Julia Tops, senior researcher, G7 and G20 Research Groups London
May 21, 2023
At first glance, African countries do not seem to have a seat at the table at the G7's 2023 Hiroshima Summit. The guest list includes only the Comoros, invited as the current chair of the African Union. At the G7's 2022 Elmau Summit, South Africa and Senegal were present, where G7 commitments were made to support Africa on energy, food and agriculture, development, infrastructure, regional security, and crime and corruption. In a sharp contrast with Japan's 2000 G8 summit, when it invited South Africa, Senegal, Algeria and Nigeria, at Hiroshima, African development seems to have been lower on the agenda, despite the continents still facing continuing and compounding challenges this year.
Regional security is a major topic on the Hiroshima agenda. It includes Asian security and the war in Ukraine, especially given President Volodymyr Zelenskyy's anticipated attendance in person at the Hiroshima Summit. These issues have eclipsed the still pressing crises in Somalia, Mali, Burkina Faso, Sudan, Mozambique, Guinea and the African Union's involvement in Chad, dealing with a variety of challenges including conflict. When the G7 foreign ministers met in Karuizawa on April 16–18, 2023, they only referred to Africa as the tenth regional concern in their communiqué. The G7 Hiroshima Leaders' Communiqué does address Somalia, Ethiopia, Democratic Republic of the Congo and terrorist activities in West Africa in one paragraph of the 40-page document. That paragraph also mentions concern for Africa with the increasing presence of Russia-affiliated Wagner Group in Africa. However, Africa has gone from being among the leading regional areas for discussions and decisions on security to being reduced to inclusion in three paragraphs on the last two pages of the communiqué, in comparison to top-ranking Ukraine, which earned its own document. It seems G7 members have glazed over Africa, and have dived into Eastern Europe and the Indo-Pacific instead.
In addition, finance and development, two of the most pressing concerns for African countries, have been minimally discussed in the context of Africa, if at all. Financial collaboration between the G7 and the African countries appears only twelfth on the list with one paragraph of the 13-page communiqué issued by the finance ministers and central bank governors in Niigata on May 13. G7 commitments that contain a financial contribution with a specific timeframe have been found to have higher compliance, based on G7 Research Group findings; such an absence of any substantial planning will likely manifest itself in little attention to Africa in the G7 leaders' documents. Development, a paramount concern for Africa, was not an issue that earned a ministerial meeting under this year's Japanese presidency and was only mentioned in the context of the Sustainable Development Goals in the leaders' communiqué. This lack of specificity may hinder the G7's progress, shifting the consideration of Africa development to the G20 alone, with continued reiterated support for the G20 Compact with Africa.

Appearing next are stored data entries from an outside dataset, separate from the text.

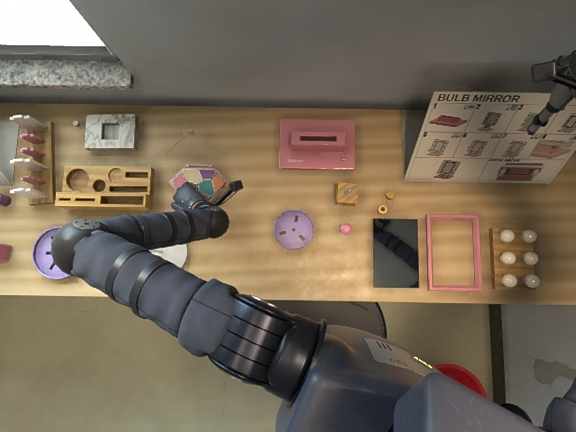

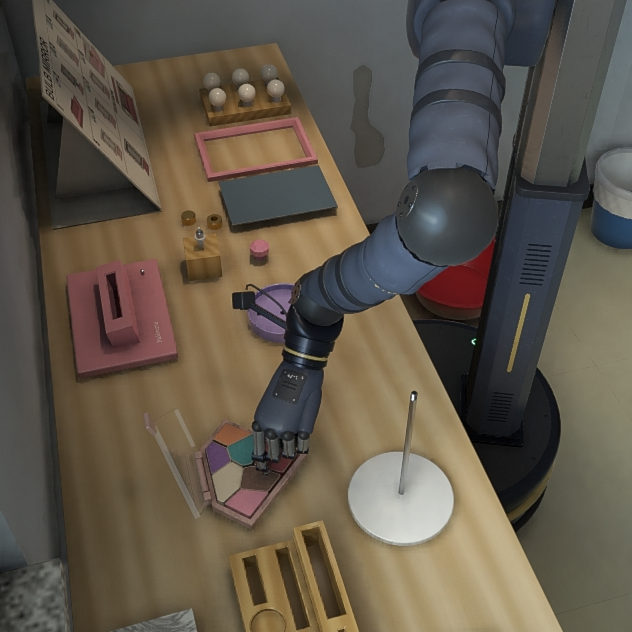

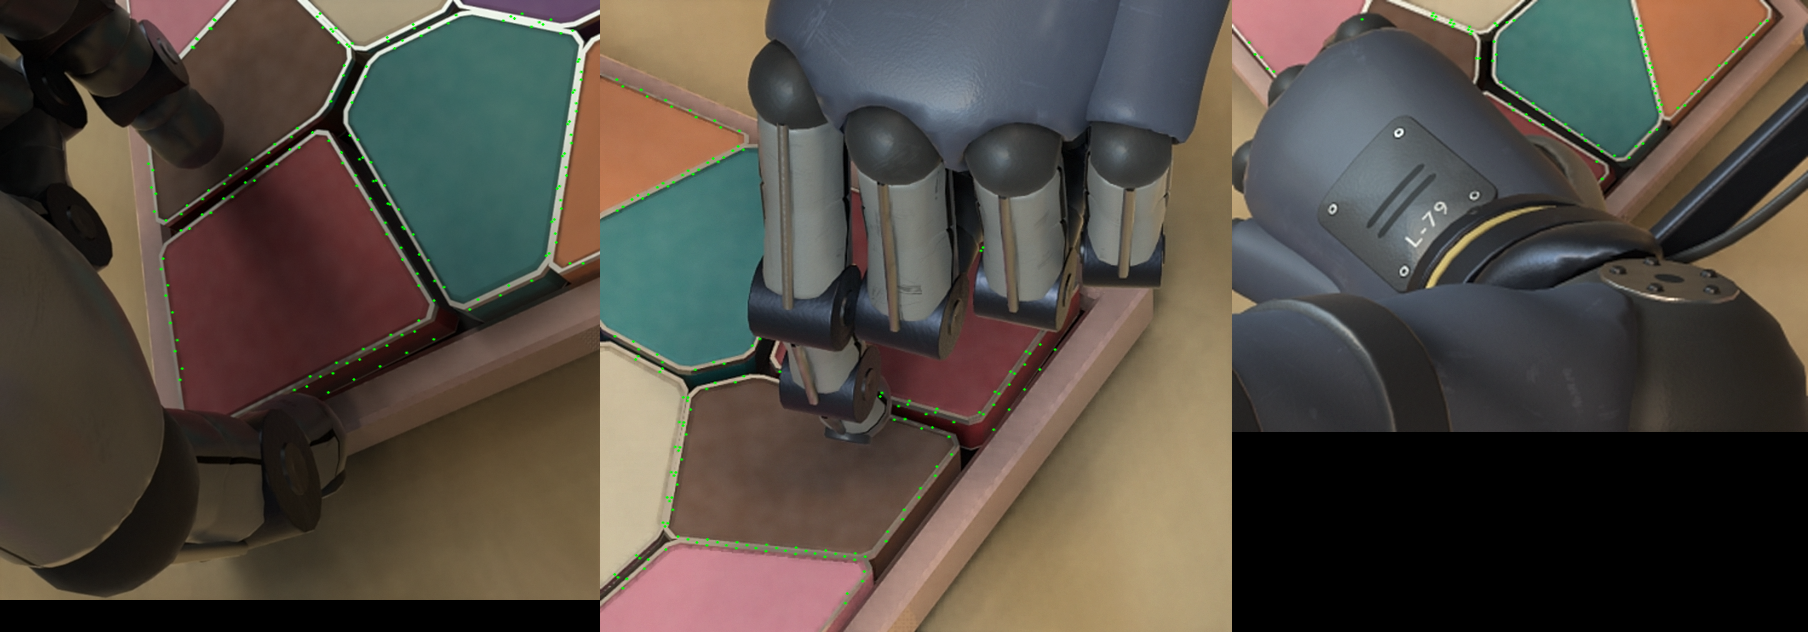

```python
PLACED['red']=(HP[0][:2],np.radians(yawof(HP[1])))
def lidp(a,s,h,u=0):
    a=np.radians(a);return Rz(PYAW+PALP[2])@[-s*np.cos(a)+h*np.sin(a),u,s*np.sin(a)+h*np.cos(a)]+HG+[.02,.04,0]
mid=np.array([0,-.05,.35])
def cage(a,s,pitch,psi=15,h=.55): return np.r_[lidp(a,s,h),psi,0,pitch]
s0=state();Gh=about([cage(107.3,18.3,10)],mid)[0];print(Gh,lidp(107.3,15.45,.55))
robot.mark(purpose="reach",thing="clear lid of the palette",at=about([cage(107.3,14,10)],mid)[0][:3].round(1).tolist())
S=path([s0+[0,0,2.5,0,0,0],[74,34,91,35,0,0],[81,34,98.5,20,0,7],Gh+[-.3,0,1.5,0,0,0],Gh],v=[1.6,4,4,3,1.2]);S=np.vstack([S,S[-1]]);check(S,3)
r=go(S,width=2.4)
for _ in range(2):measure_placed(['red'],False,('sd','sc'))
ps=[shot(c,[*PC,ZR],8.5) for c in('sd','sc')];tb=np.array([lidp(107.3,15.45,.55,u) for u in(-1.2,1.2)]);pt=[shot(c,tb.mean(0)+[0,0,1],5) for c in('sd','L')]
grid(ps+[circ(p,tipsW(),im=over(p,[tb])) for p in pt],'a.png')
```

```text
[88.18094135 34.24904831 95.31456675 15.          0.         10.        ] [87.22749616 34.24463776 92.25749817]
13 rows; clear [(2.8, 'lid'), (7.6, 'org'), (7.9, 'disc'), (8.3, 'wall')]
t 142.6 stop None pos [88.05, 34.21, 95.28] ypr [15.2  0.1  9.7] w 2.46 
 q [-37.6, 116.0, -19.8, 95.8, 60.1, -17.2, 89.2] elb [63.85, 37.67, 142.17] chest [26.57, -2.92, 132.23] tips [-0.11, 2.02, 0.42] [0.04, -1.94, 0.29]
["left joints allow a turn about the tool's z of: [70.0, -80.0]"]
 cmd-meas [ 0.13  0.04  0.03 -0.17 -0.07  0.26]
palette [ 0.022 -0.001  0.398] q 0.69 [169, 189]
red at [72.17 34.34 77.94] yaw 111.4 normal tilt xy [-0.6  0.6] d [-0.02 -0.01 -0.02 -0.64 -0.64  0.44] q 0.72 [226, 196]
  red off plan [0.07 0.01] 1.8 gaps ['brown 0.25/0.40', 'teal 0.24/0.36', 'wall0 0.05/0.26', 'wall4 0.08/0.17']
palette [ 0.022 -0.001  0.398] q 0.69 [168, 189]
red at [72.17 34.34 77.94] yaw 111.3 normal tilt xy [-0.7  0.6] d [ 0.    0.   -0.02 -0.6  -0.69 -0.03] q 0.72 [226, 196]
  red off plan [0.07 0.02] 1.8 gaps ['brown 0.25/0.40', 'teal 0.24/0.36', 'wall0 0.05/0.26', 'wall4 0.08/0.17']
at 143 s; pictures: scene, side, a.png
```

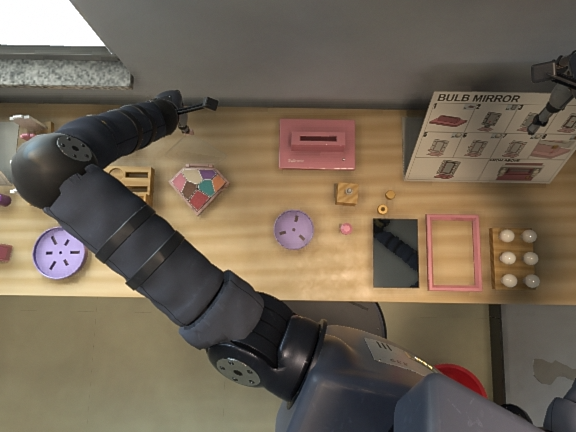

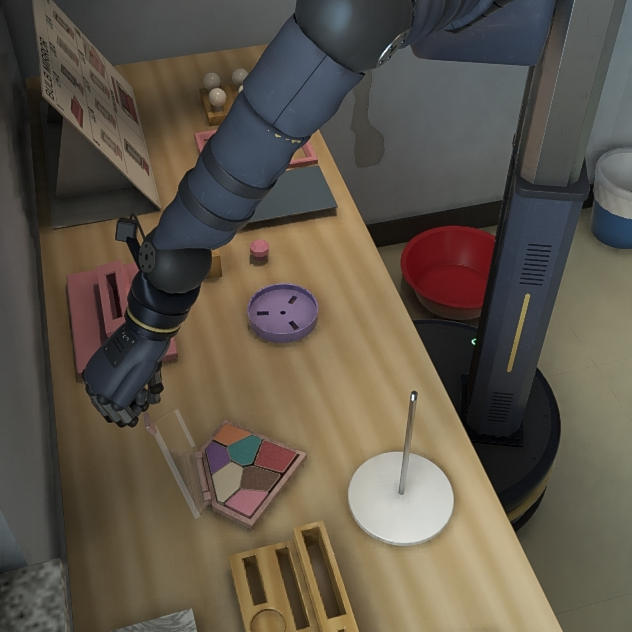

So how does the G7 at Hiroshima reflect African countries' interests? At the bilateral meetings among leaders in Hiroshima, only some have mentioned Africa, such as France and Japan, in the context of Sudan. Comoros, which is representing the African Union, is the fourth smallest African country by territory, with a population of only 850,000 in 2019, and has among the worst income inequality globally with half its population living below the poverty line. Extending invitations to key countries in regions of Africa would help to make meaningful strides in understanding their very real needs.
To that end, on the first page of the G7 Hiroshima Leaders' Communiqué, where key connections are made, Africa's inclusion and representation in multilateral forums is fifth on the list. Discussing greater representation for Africa is a welcome first step. The communiqué does speak of preserving stability and prosperity in North Africa and the importance of supporting African partners with ownership transparency for the integrity and transparency of democratic systems. Additionally, the Hiroshima Action Statement for Resilient Global Food Security supported humanitarian assistance in countries with emergency food insecurity, including in the Horn of Africa, as well as engaging with the African Union on the African agenda for food security and nutrition; however, there it is reduced to a single sentence in an six-page document.
African interests do seem to have a better future in the G20. Charles Michel, President of the European Council, suggested that including the African Union as a permanent G20 member would help reverse global inequality and poverty, which are currently trending downward. This year and in the previous two years, the G7 leaders have reiterated their support for the G20 Compact with Africa, suggesting that maybe the G7 will pass tackling this issue along to the larger global governance group.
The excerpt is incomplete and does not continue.